Oltre i 50 mm: tutto quello che devi sapere sulle nuove intersuole da record.


  • Le supershoes sono caratterizzate da intersuole fino o oltre i 50 mm per ottenere ritorno di energia e ammortizzazione.
  • Alcune integrano anche piastre in fibra di carbonio per ottimizzare l’efficienza e ridurre la fatica.
  • Sono adatte a tutti? Non c’è ancora una risposta univoca ed è per questo che è raccomandata gradualità nell’uso.

 

Negli ultimi anni sono cambiate molte cose nel mondo del running. E con “molte cose” intendiamo le scarpe, e con “scarpe” intendiamo le intersuole che hanno uno spessore decisamente superiore a 7-8 anni fa.

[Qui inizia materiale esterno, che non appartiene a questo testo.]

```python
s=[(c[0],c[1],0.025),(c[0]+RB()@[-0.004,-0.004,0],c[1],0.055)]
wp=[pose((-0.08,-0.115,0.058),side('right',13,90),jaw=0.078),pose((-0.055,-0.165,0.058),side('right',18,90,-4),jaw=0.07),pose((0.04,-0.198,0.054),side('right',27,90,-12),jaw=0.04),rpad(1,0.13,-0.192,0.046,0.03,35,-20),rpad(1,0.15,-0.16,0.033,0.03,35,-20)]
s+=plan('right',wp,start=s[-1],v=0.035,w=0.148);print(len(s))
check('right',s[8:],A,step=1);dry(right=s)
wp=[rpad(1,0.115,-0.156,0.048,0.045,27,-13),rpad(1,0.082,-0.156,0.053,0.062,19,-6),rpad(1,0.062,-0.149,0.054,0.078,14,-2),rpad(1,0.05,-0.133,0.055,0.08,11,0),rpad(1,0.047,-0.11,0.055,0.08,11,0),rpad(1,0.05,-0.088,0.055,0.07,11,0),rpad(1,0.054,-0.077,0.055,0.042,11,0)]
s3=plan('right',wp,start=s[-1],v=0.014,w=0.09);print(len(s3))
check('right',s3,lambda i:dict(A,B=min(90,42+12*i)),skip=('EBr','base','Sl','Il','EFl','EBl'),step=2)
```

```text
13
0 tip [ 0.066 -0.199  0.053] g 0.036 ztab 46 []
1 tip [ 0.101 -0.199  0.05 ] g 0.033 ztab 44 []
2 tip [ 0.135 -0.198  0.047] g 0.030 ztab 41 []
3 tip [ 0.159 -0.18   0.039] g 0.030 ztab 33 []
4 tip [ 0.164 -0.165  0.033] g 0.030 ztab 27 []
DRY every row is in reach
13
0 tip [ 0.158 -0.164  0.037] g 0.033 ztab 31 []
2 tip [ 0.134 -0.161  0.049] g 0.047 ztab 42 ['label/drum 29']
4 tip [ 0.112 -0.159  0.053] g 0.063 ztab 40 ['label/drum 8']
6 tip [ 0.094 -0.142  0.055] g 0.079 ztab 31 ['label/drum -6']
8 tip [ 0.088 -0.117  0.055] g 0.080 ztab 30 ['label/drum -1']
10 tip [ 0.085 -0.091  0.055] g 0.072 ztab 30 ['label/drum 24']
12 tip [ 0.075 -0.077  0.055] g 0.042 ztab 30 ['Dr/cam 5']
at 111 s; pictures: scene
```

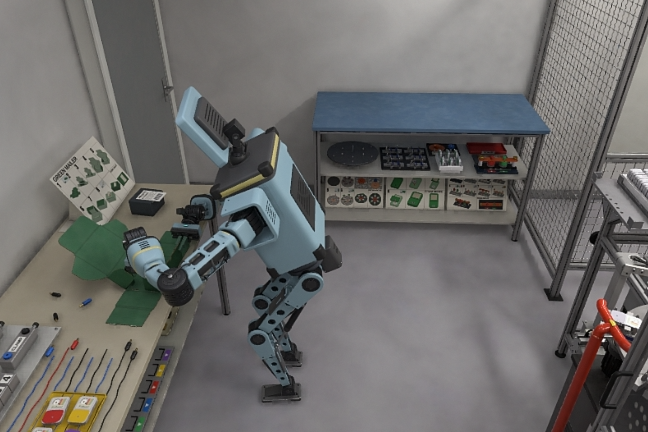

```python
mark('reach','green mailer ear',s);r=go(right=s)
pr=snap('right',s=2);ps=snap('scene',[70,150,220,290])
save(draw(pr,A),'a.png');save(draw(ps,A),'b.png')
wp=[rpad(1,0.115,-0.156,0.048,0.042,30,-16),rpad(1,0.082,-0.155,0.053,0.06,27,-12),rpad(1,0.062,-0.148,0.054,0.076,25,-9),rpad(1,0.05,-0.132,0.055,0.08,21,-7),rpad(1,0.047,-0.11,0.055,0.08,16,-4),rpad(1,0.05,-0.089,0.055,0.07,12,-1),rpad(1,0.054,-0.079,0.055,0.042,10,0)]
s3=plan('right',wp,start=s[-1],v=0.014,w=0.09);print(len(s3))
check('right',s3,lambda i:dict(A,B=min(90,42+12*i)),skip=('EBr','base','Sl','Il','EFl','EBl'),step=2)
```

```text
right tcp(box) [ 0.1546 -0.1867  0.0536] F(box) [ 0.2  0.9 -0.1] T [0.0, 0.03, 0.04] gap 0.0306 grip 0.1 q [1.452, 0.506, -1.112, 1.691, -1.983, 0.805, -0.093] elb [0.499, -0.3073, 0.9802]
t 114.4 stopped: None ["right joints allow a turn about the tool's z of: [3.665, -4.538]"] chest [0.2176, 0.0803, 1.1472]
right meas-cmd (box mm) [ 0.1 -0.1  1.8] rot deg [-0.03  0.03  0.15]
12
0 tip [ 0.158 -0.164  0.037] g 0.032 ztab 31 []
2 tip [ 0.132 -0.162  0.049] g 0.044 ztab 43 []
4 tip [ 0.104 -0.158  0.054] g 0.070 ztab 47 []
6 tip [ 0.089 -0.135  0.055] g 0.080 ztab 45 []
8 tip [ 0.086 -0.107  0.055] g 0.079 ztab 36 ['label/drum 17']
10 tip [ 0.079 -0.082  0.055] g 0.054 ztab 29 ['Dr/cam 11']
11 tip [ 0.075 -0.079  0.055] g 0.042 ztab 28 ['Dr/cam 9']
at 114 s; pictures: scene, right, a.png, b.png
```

Fino a non molti anni fa infatti una scarpa con una intersuola spessa più di 30-35 mm sarebbe sembrata esagerata, ma oggi non solo è la norma, ma per alcuni modelli è addirittura superiore ai 50 mm. Che cosa ha portato i brand a sviluppare modelli con intersuole così spesse, e soprattutto, queste nuove “supershoes” sono adatte a tutti i runner?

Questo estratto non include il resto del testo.